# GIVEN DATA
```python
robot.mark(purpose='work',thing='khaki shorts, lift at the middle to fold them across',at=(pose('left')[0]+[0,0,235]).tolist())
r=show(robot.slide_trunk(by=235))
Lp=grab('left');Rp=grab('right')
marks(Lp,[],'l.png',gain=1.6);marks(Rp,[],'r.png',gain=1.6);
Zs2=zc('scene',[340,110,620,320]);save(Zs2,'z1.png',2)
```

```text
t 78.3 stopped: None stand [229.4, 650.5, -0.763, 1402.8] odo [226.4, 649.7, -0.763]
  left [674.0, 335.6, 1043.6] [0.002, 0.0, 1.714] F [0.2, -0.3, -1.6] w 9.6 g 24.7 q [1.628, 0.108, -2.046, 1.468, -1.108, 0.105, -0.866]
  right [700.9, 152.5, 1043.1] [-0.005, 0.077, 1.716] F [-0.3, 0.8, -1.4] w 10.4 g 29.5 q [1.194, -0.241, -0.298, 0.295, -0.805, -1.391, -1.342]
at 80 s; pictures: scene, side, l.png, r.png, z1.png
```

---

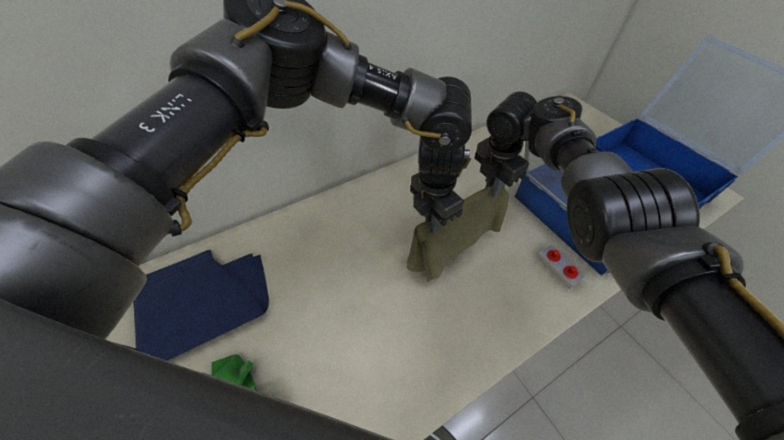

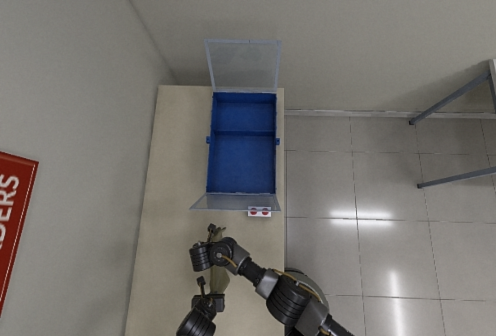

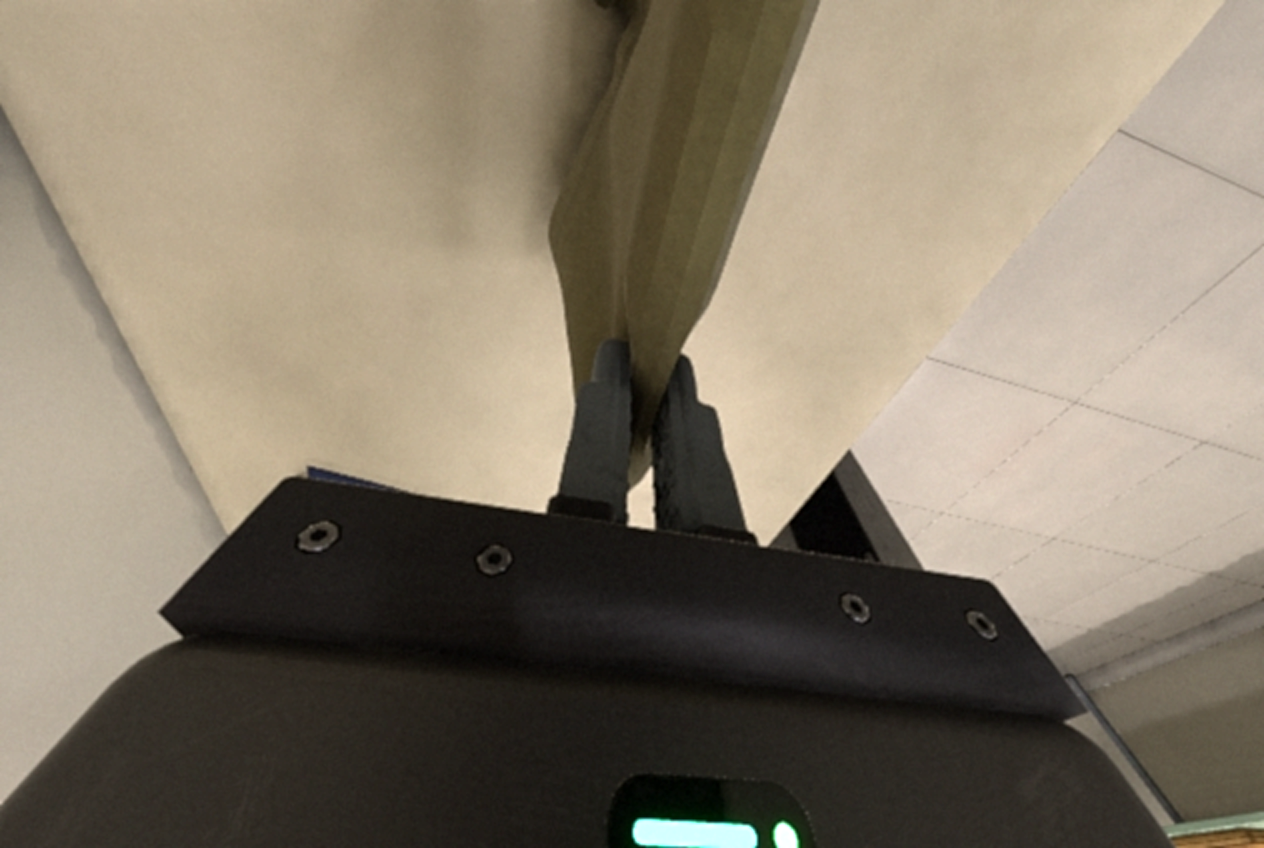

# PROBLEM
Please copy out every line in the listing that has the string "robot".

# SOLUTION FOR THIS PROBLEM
robot.mark(purpose='work',thing='khaki shorts, lift at the middle to fold them across',at=(pose('left')[0]+[0,0,235]).tolist())
r=show(robot.slide_trunk(by=235))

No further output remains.